Die Minimalforderungen der GEW in Kurzform:

  1. Im Bereich der frühkindlichen Bildung erwarten wir die Umsetzung des im Koalitionsvertrag gegebenen Versprechens zur Verbesserung des Personalschlüssels. Als ersten Schritt ist aus Sicht der GEW die Kompensation für krankheitsbedingten Ausfall in Höhe von 5 % für Krippen, Kindergärten und Horte erforderlich.
  2. Im Schulbereich ist zunächst die Normalität herzustellen. Bei der Bereitstellung von Stellen sind die steigenden Schülerzahlen zu berücksichtigen. Der Grundbereich und der Ergänzungsbereich sind vollständig auszuweisen.
  3. Die Notwendigkeit einer Klassenleiterstunde hat durch die Corona-Pandemie deutlich zugenommen. Ohne diese ist der Beratungsbedarf für Kinder und Jugendliche sowie deren Eltern nicht zu realisieren.
  4. Die Belastung der Schulleitungsmitglieder ist in den letzten Jahren deutlich gestiegen. Koordinierende und beratende Aufgaben werden zur Bewältigung der Pandemie an Bedeutung gewinnen und sind nur bei Entlastungen zu bewältigen.
  5. Die Stellen für Schulpsychologie sind gesondert und nicht zu Lasten der Lehrerstellen auszuweisen und wegen des deutlich steigenden Bedarfes auf einen Schlüssel von max. 5.000 Schüler*innen pro Psycholog*in zu erhöhen.
  6. Das Programm Schulassistenz ist auszuweiten und muss gesondert – nicht zu Lasten der Lehrerstellen – ausgewiesen werden, weil es nicht auf den Ersatz von Lehrer*innen zielt, sondern auf besondere Unterstützung.
  7. Zusätzlich zur angekündigten „Bildungsmilliarde“ des Bundes ist ein sächsisches Förderprogramm zur Überwindung von Bildungsdefiziten aufzulegen. Bei fehlendem Personal können die Mittel kapitalisiert werden. Sie sind den Schulen nach sozialen Kriterien zuzuweisen und können von diesen auch in Zusammenarbeit mit außerschulischen Kooperationspartnern verwendet werden.
  8. Im Hochschulbereich sind die Unterstützung der Studentenwerke und hier vor allem höhere Zuschüsse für Investitionen dringend erforderlich, um dem nach wie vor existierenden Investitionsstau gerecht zu werden.
  9. Die Mittel für Qualität der Lehre, Chancengleichheit und Inklusion an Hochschulen sind aufzustocken, um den dringende Finanzbedarf zu decken.

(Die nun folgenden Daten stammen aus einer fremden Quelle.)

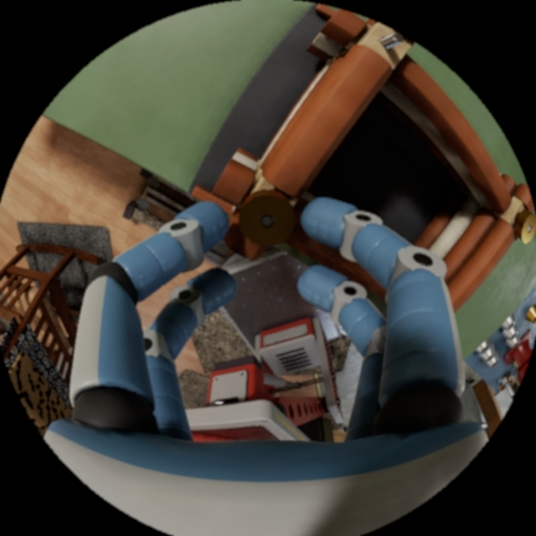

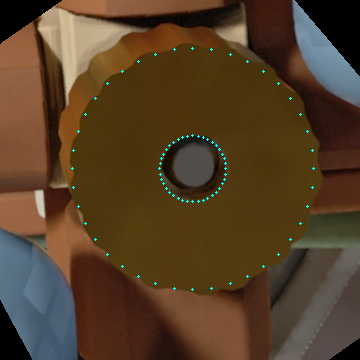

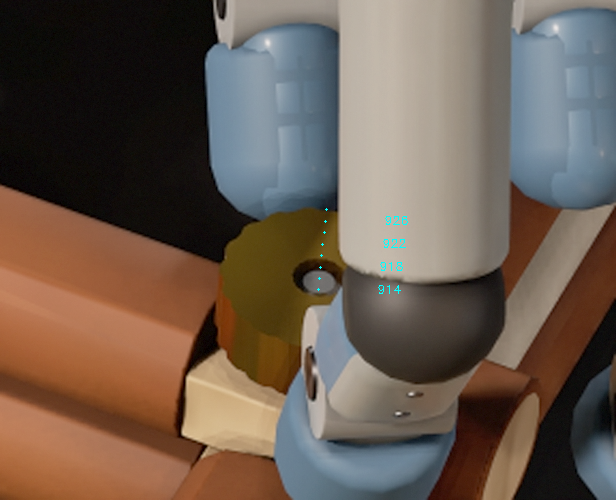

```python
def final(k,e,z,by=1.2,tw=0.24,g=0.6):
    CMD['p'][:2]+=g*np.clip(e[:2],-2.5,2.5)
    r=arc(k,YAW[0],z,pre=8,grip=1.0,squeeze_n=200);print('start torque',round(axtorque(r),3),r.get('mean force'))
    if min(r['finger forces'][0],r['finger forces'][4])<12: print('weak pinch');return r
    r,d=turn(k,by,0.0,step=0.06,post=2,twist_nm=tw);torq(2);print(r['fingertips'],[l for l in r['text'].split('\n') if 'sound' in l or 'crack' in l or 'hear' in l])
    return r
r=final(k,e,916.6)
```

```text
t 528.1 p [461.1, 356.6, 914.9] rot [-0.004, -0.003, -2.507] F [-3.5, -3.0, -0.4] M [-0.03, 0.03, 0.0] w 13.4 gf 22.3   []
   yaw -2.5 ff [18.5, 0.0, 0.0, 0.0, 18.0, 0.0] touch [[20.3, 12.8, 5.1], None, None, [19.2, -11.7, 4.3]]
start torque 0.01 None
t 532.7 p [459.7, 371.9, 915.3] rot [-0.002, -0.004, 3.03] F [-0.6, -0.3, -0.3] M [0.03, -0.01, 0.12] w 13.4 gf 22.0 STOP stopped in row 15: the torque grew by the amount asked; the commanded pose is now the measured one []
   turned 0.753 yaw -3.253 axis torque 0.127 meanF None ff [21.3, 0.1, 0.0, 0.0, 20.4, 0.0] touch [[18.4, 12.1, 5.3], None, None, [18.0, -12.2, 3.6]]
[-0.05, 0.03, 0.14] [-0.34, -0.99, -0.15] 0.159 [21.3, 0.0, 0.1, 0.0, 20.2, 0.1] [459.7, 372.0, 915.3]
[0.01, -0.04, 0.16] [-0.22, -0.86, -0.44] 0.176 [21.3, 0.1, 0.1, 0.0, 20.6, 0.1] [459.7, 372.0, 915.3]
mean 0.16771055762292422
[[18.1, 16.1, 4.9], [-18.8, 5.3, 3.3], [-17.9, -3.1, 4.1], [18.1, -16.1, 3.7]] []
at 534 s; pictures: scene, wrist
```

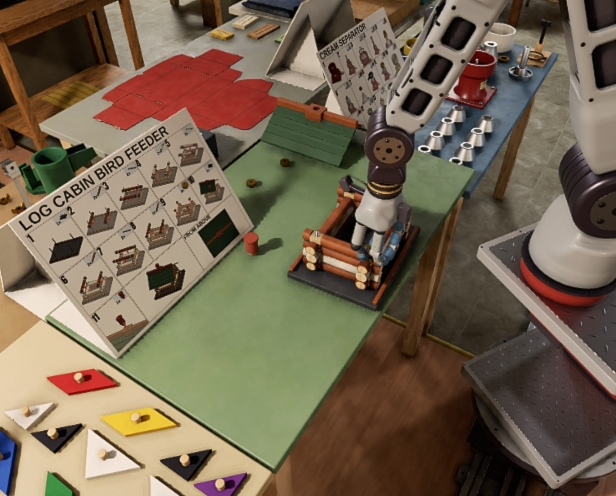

Die Umsetzung dieser Vorschläge der GEW erfordern im laufenden und im kommenden Haushaltsjahr zusätzlich jeweils ca. 350 Millionen Euro.
Auch Verbesserungen bei der Förderung des Kita- und Schulhausbaus und bei der Förderung der schulischen Digitalisierung sind zusätzlich einzupreisen und kosten den Freistaat Millionen. Bei gesunkenen Steuereinnahmen viel Geld.

Wenig Geld allerdings im Vergleich zu den Milliarden, die zur Bewältigung der Pandemiefolgen auf Bundes- und Landesebene auf den Weg gebracht worden sind – für kleine in Not geratene Unternehmen und auch für große Konzerne.   
Eine gute Zukunft für Kinder und Jugendliche muss die Gesellschaft diese Anstrengung wert sein. Eine gute Zukunft für Kinder und Jugendliche erfordert nicht nur Reden. Sie erfordert: Mehr Geld für Bildung!